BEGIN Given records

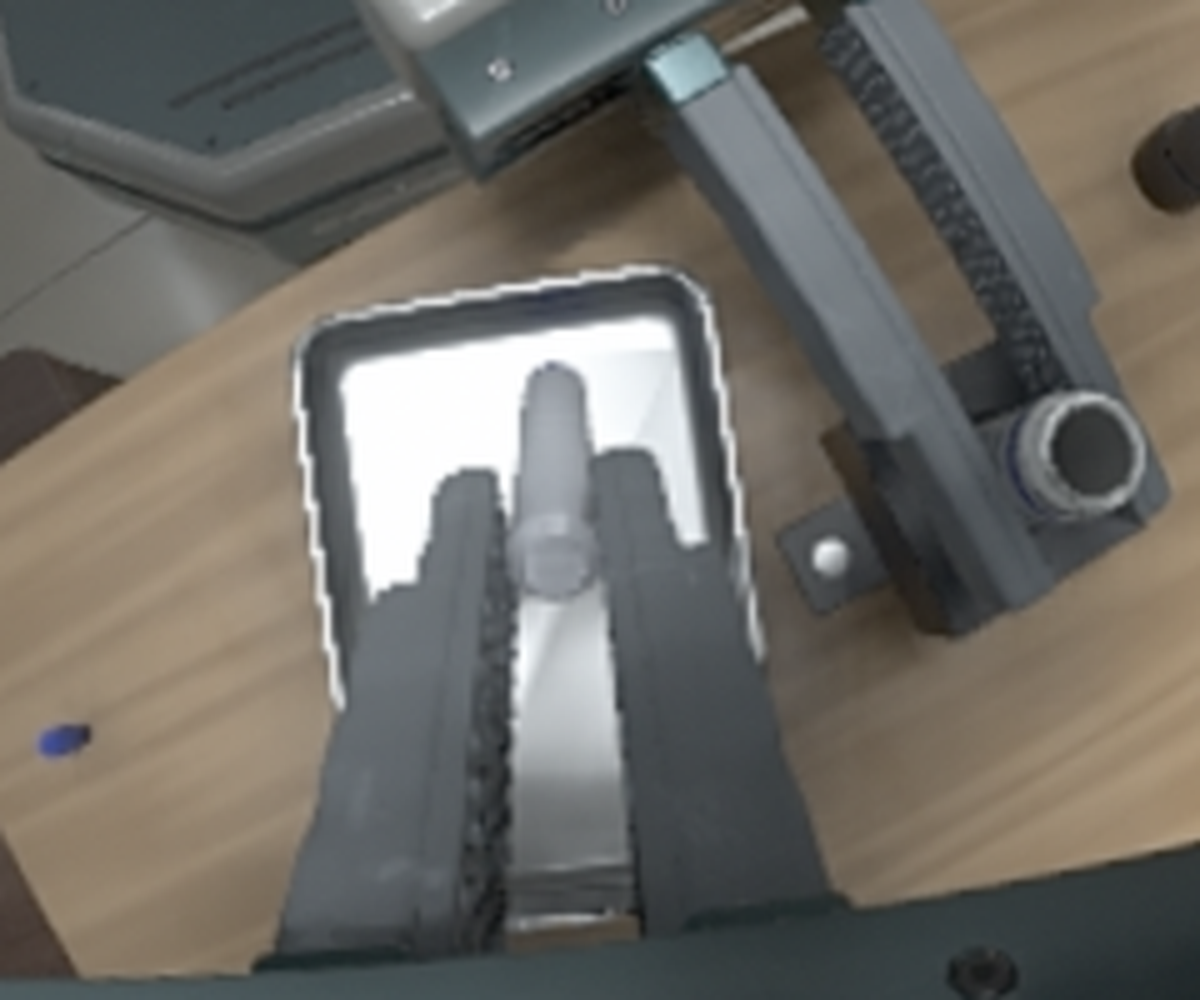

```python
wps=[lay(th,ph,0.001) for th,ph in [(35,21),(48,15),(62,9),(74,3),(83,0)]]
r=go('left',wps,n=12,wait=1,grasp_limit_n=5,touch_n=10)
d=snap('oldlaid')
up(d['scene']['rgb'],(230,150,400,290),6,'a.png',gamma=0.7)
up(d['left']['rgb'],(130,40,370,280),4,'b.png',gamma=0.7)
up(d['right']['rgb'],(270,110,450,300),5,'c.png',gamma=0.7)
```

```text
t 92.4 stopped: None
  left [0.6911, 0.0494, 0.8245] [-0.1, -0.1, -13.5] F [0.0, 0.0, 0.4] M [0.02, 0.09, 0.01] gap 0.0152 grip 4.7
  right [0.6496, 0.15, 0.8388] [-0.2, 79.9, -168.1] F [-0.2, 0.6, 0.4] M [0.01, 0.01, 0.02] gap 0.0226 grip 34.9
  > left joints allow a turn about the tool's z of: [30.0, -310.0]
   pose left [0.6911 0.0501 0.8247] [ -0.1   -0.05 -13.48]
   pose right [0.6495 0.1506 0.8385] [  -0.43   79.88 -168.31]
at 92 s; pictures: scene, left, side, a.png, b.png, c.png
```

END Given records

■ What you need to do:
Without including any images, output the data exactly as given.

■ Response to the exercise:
```python
wps=[lay(th,ph,0.001) for th,ph in [(35,21),(48,15),(62,9),(74,3),(83,0)]]
r=go('left',wps,n=12,wait=1,grasp_limit_n=5,touch_n=10)
d=snap('oldlaid')
up(d['scene']['rgb'],(230,150,400,290),6,'a.png',gamma=0.7)
up(d['left']['rgb'],(130,40,370,280),4,'b.png',gamma=0.7)
up(d['right']['rgb'],(270,110,450,300),5,'c.png',gamma=0.7)
```

```text
t 92.4 stopped: None
  left [0.6911, 0.0494, 0.8245] [-0.1, -0.1, -13.5] F [0.0, 0.0, 0.4] M [0.02, 0.09, 0.01] gap 0.0152 grip 4.7
  right [0.6496, 0.15, 0.8388] [-0.2, 79.9, -168.1] F [-0.2, 0.6, 0.4] M [0.01, 0.01, 0.02] gap 0.0226 grip 34.9
  > left joints allow a turn about the tool's z of: [30.0, -310.0]
   pose left [0.6911 0.0501 0.8247] [ -0.1   -0.05 -13.48]
   pose right [0.6495 0.1506 0.8385] [  -0.43   79.88 -168.31]
at 92 s; pictures: scene, left, side, a.png, b.png, c.png
```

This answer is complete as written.